Когда он собирался уже отправиться в контору, к нему домой пришло сообщение Ито о мистере Бейнесе. У молодого аспиранта не было и тени сомнения, что мистер Бейнес не швед. По всей вероятности, мистер Бейнес — немец.
Но способности Ито к языкам германской группы никогда не производили впечатления ни на торговое представительство, ни на Токкоку — японскую тайную полицию.
“Скорее всего этот дурак не разнюхал ничего стоящего, — подумал мистер Тагоми. — Неуклюжий энтузиазм в соединении с романтическими доктринами. Излишняя подозрительность”.
В любом случае на пороге — совещание с мистером Бейнесом и пожилым человеком с Родных Островов, и оно начнется независимо от национальности мистера Бейнеса. К тому же мистер Бейнес пришелся по душе Тагоми. “Мое чутье не подвело меня, — радовался он. — Сразу же при встрече распознал хорошего человека”.
Интуиция — главное в оценке людей. Важно отбросить все церемонии и внешние проявления и проникнуть в самую суть. “Мне он нравится, сказал себе мистер Тагоми, — немец он или швед. Надеюсь, что заракаин избавит его от головной боли. Прежде всего нужно не забыть справиться об этом”.
На столе зажужжал интерком.
— Нет, — ответил он резко в микрофон, — никаких обсуждений. Это момент постижения истины.
Из крохотного динамика послышался голос мистера Рамсея:
— Сэр, только что сообщили из пресс-службы внизу. Рейхсканцлер мертв. Мартин Борман.
Наступила тишина.
— Отменить все дела на сегодня, — распорядился Тагоми.
Он поднялся из-за стола и начал быстро расхаживать по кабинету, сложив на груди руки.
“Надо сосредоточиться. Сразу же нужно отправить официальное послание рейхсконсулу — это мелочь: можно оставить подчиненным. Глубокая скорбь и тому подобное. Вся Япония вместе с немецким народом… Зачем? Нужно быть особенно внимательным и незамедлительно принимать сообщения из Токио”.
Нажав кнопку интеркома, он приказал:
— Мистер Рамсей, удостоверьтесь в надежности связи с Токио. Скажите девушкам-телефонисткам, чтобы были начеку. Мы не должны потерять связь.
— Есть, сэр, — ответил мистер Рамсей.
— Я буду все время у себя. Отложите все дела. Отваживайте всех, кто звонит по обычным делам.
— Сэр?
— У меня должны быть свободными руки на случай, если понадобится вдруг мое вмешательство.
— Да, сэр.
Через полчаса, в девять, пришла телефонограмма от самого высокопоставленного представителя имперского правительства на Западном побережье, посла Японии в ТША, достопочтенного барона Л.Б.Калемакуле.

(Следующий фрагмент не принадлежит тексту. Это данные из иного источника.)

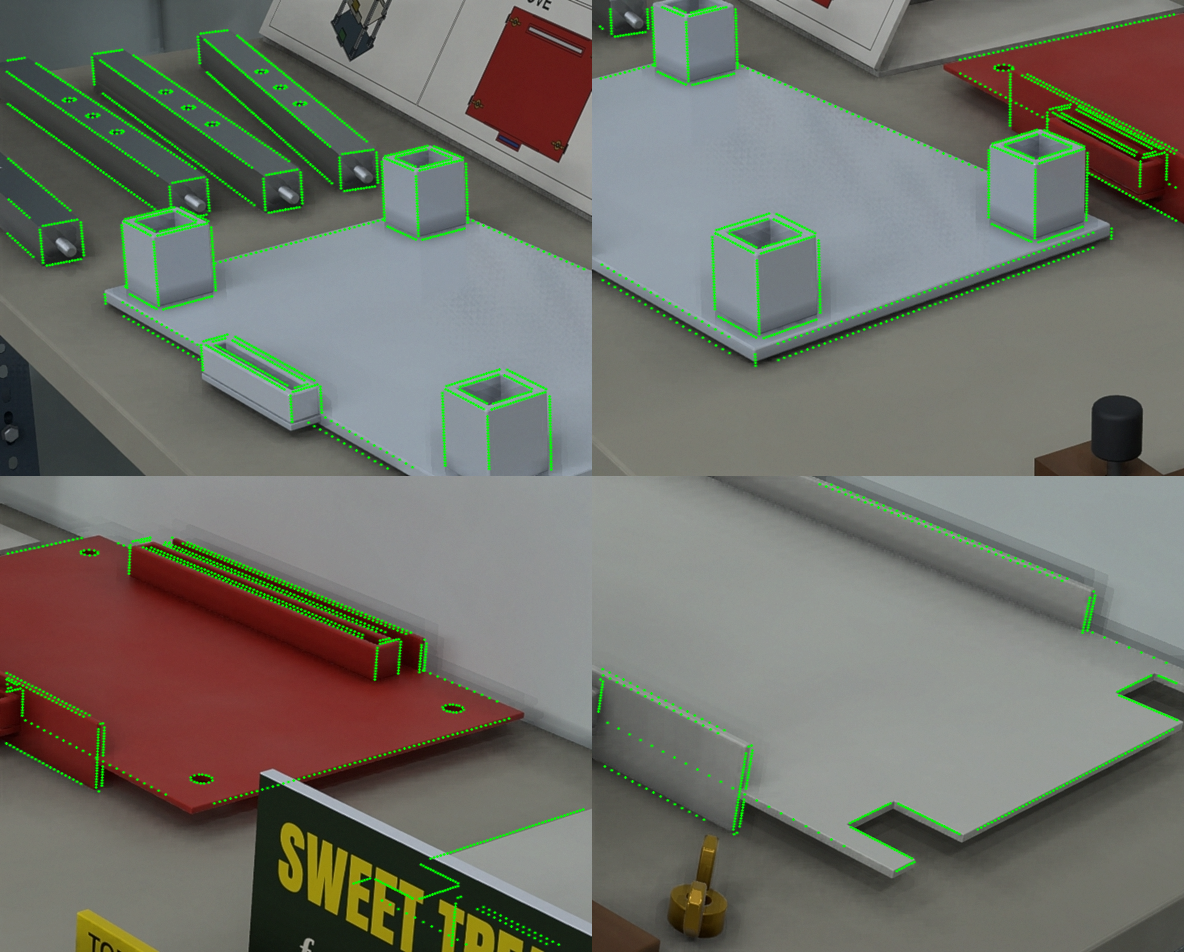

Министерство иностранных дел созывало чрезвычайное заседание в здании посольства на Зуттер-стрит. И каждое из торговых представительств обязано было послать на это заседание самое ответственное лицо.
Времени на переодевание не оставалось. Мистер Тагоми поспешил к экспресс-лифту, спустился на первый этаж и через мгновение уже сидел в автомобиле, принадлежащем представительству, черном “кадиллаке” выпуска 1940 года, за рулем которого был опытный шофер-китаец, одетый в специальную форму.

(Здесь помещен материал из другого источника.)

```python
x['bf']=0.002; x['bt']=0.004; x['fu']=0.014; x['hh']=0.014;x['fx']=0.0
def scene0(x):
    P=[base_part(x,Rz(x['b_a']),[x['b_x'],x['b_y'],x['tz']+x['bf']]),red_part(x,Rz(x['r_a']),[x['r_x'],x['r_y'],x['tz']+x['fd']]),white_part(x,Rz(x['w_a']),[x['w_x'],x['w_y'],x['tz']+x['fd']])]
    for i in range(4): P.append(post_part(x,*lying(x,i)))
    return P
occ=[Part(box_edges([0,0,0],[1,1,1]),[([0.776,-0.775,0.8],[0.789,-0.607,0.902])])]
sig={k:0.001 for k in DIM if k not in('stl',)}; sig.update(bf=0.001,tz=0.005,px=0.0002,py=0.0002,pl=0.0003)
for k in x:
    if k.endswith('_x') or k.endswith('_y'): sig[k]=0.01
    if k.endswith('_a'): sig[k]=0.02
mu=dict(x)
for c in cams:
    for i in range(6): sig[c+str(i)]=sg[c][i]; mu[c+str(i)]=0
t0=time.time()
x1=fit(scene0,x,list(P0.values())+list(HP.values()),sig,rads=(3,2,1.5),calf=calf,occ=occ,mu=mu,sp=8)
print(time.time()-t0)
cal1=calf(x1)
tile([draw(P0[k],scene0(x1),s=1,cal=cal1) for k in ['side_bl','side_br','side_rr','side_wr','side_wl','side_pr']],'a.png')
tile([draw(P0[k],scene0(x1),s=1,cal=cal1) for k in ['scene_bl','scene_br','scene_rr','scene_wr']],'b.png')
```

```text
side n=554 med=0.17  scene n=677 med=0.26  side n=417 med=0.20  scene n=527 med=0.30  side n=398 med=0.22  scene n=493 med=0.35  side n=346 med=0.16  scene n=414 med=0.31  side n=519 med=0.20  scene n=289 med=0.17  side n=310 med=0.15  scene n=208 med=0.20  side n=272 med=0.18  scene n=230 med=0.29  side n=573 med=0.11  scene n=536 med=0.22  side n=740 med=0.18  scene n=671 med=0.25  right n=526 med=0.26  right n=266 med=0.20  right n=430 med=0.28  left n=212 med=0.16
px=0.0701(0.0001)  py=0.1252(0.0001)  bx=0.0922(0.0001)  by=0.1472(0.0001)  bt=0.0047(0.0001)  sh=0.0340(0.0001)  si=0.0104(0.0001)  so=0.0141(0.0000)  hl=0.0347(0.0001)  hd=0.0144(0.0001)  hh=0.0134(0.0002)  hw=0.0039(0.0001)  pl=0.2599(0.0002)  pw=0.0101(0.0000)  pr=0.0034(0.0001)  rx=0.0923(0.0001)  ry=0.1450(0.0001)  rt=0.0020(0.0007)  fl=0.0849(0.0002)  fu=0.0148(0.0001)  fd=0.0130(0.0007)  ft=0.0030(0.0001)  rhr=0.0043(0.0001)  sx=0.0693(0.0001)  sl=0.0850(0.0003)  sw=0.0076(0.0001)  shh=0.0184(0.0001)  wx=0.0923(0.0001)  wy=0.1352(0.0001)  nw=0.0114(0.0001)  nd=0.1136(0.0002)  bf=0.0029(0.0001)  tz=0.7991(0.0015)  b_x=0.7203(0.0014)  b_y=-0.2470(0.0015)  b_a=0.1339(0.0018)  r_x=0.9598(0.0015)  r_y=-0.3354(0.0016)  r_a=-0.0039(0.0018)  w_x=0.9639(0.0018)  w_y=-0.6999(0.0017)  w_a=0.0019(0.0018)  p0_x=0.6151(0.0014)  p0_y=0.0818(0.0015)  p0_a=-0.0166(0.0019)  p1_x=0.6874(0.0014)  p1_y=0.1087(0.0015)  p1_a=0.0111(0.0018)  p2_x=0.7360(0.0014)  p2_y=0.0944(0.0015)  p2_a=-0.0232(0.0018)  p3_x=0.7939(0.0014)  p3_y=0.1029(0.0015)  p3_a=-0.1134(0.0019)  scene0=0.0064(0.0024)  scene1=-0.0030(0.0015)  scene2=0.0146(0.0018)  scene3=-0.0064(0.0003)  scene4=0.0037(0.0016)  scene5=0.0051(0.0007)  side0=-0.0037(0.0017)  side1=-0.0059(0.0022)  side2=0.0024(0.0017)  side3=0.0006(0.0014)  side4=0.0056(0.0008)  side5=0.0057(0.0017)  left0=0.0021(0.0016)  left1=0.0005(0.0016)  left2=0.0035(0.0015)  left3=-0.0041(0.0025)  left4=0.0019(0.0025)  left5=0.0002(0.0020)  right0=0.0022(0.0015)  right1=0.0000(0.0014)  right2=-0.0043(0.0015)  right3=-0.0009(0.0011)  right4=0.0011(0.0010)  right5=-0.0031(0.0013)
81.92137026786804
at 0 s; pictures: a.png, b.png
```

Возле здания посольства припарковалось не менее дюжины автомобилей других сановников. Высокопоставленные чиновники, со многими из которых мистер Тагоми был знаком, поднимались по широким ступенькам в здание посольства, заполняя его вестибюль. Шофер учтиво распахнул дверцу перед мистером Тагоми. Тот быстро выбрался из машины, сжимая в руках пустой портфель, дабы не сложилось впечатление, что мистер Тагоми просто наблюдатель. Широким, уверенным шагом он поднялся по ступеням. Весь его вид свидетельствовал о значимости происходящего и о его роли в сегодняшнем заседании, хотя, о чем будет идти речь, мистеру Тагоми сообщить не удосужились.
В вестибюле стоял гул. Тагоми присоединился к группе знакомых ему людей, то и дело кивая и стараясь при этом выглядеть, как и все остальные, очень торжественно.

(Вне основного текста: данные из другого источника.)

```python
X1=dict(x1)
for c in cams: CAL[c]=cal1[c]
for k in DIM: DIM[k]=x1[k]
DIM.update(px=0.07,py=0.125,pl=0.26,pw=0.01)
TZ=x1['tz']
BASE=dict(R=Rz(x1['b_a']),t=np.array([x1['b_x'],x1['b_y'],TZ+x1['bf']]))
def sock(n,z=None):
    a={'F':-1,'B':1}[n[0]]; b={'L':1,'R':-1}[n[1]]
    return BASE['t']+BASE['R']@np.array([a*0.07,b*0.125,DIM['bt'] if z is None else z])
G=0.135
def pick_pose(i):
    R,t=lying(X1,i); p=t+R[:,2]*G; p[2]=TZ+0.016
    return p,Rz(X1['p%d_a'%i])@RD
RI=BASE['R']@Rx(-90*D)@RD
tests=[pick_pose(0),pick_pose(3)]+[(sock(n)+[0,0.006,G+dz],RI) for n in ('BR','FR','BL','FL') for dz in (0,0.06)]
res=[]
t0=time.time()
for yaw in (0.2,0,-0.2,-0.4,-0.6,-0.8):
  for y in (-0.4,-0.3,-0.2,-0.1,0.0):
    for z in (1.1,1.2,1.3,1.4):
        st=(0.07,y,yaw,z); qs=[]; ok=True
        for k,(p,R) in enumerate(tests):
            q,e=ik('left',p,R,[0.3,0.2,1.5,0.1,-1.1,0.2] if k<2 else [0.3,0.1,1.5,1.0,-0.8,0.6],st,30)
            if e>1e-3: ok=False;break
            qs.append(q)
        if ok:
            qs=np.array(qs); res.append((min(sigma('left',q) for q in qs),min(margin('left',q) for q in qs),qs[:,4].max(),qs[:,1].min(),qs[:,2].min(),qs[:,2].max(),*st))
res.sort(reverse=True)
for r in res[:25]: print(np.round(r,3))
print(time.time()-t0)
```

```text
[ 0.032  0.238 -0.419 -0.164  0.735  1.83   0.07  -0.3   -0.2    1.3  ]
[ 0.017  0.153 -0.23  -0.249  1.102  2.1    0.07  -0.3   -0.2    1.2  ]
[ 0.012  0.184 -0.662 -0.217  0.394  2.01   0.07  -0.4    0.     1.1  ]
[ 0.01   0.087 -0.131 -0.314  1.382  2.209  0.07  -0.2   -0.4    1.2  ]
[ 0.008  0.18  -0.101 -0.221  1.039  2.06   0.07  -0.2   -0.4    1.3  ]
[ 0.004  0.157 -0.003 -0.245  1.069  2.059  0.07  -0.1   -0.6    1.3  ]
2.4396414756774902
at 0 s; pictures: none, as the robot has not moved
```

Появился служащий посольства и проводил всех в большой зал, где стояли кресла с откидными сиденьями. Все молча расселись по местам, разговоры прекратились, слышалось только покашливанье и сморканье.
К столу на небольшом возвышении подошел джентльмен с бумагами в руках. Полосатые брюки — представитель министерства иностранных дел.
Пронесся легкий шумок, и все стихло.
— Господа, — произнес он зычным, командным голосом.
Все взоры устремились на него.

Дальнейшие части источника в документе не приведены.